-
Architects: Assadi + Pulido
- Area: 400 m²
- Year: 2008
-
Photographs:Nico Saieh
Text description provided by the architects. The proposal for the installation of the XVI Architecture Biennale starts with the selection of the venue: The Contemporary Art Museum at the Forestal Park. Even if the building wasn´t big enough to host the Biennale, it had plenty of virtues for the event: a centric location with good accessibility, immersed on the most important park in Santiago, but mostly because it has one of the most significant variables for this installation: the possibility to extend the Biennale to a wider audience, not only to the architects. Opening the exhibition on the specific context "Towards an architecture that cares about our planet", results in an exposure of our affairs to the public, on an open plaza tied to a space on where each part of the exhibition allows for an open exchange of information.

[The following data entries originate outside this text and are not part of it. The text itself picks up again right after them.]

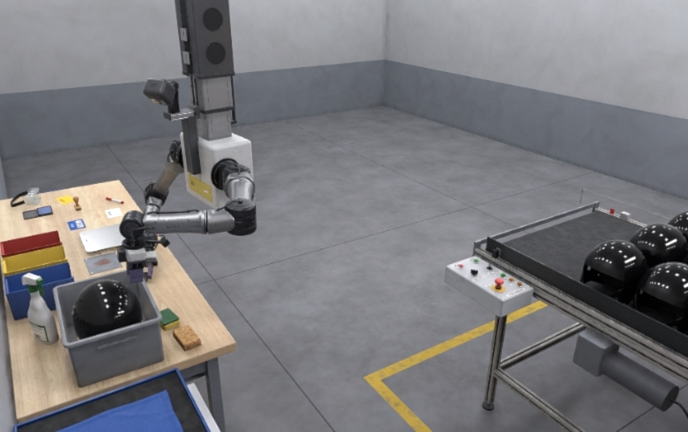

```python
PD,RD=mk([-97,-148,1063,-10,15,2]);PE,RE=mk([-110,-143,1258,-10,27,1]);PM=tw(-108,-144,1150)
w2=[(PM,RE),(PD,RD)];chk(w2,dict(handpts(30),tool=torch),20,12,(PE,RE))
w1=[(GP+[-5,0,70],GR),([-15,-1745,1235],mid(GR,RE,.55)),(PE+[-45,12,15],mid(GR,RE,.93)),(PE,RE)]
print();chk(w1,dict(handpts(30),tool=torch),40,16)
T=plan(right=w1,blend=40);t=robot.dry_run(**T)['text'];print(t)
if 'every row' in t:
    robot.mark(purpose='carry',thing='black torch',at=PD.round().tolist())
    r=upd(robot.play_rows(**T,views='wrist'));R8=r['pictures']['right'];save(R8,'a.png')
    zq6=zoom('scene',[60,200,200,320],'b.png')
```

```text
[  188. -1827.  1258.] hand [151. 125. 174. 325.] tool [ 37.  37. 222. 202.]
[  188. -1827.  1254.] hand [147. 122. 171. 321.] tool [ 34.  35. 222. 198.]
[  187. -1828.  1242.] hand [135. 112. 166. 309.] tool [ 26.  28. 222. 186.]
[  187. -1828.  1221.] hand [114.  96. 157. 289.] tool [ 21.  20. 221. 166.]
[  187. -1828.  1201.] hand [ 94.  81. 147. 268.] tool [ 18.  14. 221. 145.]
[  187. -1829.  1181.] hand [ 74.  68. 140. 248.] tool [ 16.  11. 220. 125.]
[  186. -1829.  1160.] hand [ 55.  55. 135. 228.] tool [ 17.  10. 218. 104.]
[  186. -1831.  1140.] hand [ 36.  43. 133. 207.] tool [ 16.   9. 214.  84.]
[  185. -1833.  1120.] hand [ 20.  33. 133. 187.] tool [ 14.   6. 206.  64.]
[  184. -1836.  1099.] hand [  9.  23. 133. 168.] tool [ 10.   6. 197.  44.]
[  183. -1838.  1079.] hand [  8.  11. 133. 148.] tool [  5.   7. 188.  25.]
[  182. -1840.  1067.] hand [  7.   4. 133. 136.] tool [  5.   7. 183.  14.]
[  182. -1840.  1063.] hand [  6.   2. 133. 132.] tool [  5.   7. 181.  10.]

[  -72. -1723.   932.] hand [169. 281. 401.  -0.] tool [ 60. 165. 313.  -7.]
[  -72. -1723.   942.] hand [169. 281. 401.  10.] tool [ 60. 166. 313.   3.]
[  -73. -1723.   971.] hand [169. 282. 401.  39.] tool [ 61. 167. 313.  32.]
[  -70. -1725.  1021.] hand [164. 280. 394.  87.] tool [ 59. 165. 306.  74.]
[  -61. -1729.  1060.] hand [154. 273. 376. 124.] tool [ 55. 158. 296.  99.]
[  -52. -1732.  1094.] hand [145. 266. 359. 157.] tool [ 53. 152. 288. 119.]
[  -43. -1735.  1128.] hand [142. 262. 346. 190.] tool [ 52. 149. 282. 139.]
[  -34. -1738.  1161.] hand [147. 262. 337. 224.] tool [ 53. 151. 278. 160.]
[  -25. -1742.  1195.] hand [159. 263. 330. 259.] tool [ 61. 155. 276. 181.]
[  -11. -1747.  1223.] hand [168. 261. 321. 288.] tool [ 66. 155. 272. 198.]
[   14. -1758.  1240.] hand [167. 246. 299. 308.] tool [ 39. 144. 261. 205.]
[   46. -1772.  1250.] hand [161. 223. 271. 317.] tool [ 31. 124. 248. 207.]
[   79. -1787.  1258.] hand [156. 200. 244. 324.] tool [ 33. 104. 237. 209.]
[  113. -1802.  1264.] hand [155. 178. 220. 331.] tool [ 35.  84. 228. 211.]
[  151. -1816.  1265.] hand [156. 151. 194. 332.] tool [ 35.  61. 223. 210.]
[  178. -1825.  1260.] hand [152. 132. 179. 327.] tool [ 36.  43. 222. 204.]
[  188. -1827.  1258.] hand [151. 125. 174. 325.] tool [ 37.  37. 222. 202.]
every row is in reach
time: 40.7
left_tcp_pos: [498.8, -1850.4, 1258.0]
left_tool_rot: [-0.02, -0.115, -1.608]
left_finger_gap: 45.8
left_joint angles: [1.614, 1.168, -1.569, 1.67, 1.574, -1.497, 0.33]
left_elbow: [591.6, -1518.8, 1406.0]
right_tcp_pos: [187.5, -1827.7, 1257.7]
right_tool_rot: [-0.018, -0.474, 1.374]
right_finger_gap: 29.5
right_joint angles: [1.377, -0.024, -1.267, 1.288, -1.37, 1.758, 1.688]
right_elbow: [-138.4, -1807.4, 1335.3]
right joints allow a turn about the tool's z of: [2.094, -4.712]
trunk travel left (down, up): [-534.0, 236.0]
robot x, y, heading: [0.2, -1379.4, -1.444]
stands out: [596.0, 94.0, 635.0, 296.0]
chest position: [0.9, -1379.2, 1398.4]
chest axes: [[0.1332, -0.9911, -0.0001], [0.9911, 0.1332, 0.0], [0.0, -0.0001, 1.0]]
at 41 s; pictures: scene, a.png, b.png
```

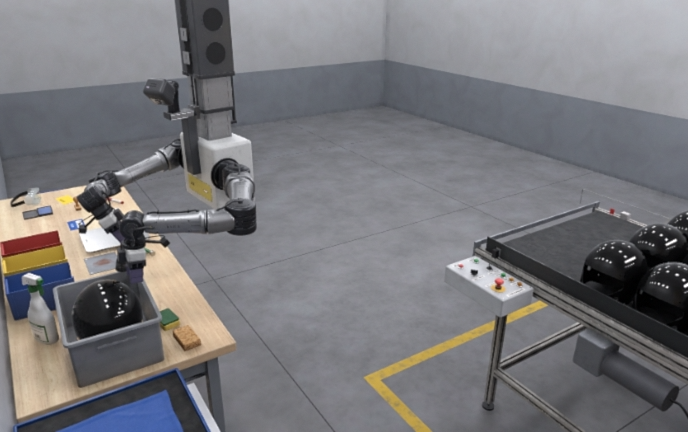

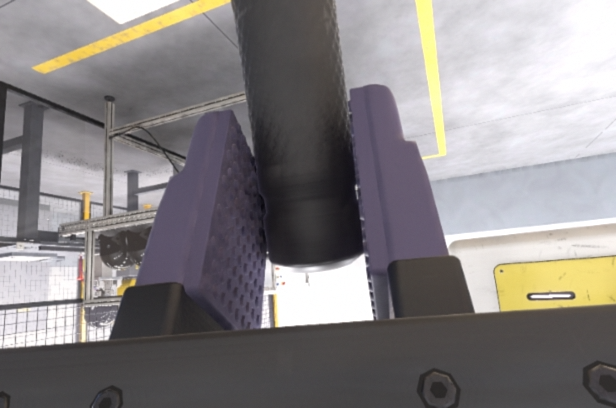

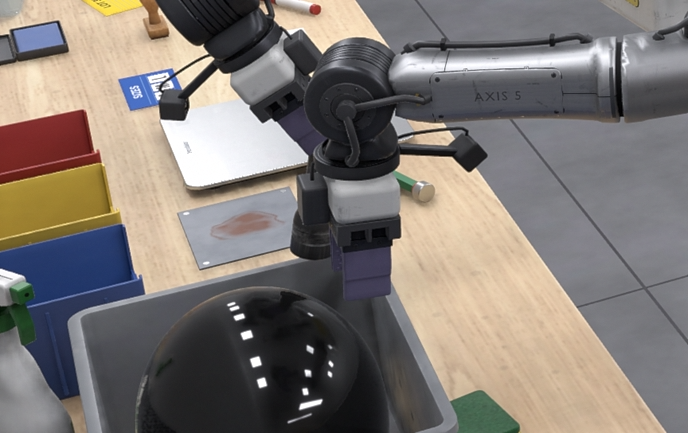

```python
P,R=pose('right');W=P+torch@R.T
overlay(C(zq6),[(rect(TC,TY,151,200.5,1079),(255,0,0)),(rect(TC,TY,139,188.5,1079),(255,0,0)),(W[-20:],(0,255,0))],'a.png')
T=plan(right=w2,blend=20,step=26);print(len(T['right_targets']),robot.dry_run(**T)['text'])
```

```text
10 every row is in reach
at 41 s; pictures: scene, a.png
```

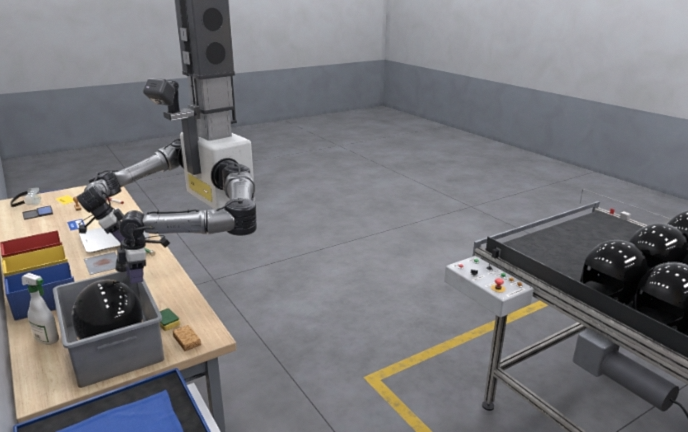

The Biennale´s exhibitions didn´t fit inside the Museum, which we already knew when choosing the venue. The lack of space at the interior of the museum gave us the opportunity, on one side, to take a good portion of the exhibition to the outside -the one in hands of the ones with more time and energy to generate knowledge through experimentation, the students- while activating the plaza in front of the museum, which has been the stage for public events linked to performing arts. The "Juggler´s Square", is proposed as a public platform over which a temporal 400sqm pavilion will be built, with similar proportions to the inner space of the Museum, hosting the architecture schools exhibition. On the other side, it liberates from exhibitions this inner space, turning it into an open auditorium for the international conferences.
turning this...
... into this.
The pavilion sticks to the call of the Biennale. From the beginning and to the end of the design, we chase the idea of working with reusable or already reused elements, from the pavilion structure and it´s skin, to the interior elements of the exhibition inside of the museum. On the first, structured by scaffoldings, it´s treated like an open plan cage over the plaza, liberating the maximum public space for activities related to the Biennale. The outer skin of the pavilion is a woven fabric with refurbished aluminum strip provided by Hunter Douglas, a material that can be recycled, but given that the amount of energy required for the process is so high, it´s better for the environment to discard it. Hunter Douglas opens then the possibility of reusing this material, saving the required energy needed for recycling, which resulted on making this a commercial product. Also, the pavilion will use a carpet provided by InterfaceFlor, which uses an 80% of recycled fabrics. Once the Biennale is over, 100% of the elements used on the pavilion will be reused.
The exhibitions at the interior of the museum have been placed on the main rooms. The buildings will be shown on a 160cm tall wall at the center of each room, without touching the walls of the building. The wall, composed of solid blocks of corrugated cardboard of 40cm by side, extrudes sittings from these modules, leaving openings where the scale models and exhibition boards are placed using the same module: 40x40, 40x80 and 40x120 centimeters.
The corrugated cardboard blocks aren´t glued together, working by their weight alone, which allows for the wall to be dismounted and then put together again at another location. At the same time, these modules allow for a smaller configuration of the exhibition, which will be sent to other cities before being recycled.
The international conferences will be given at the central patio of the museum, a space with wooden cubes made out of conglomerated timber by Masisa, turning this space on the main auditorium of the Biennale. During the day, these elements will be part of an encounter plaza, surrounded by a photo exhibition with works of emergent latin american architects. The space of this auditorium is confined by drywall panels used by the sponsors for exhibition to the circulation spaces of the museum. Once again, 100% of the materials used at the interior of the museum will be recycled when the Biennale is over.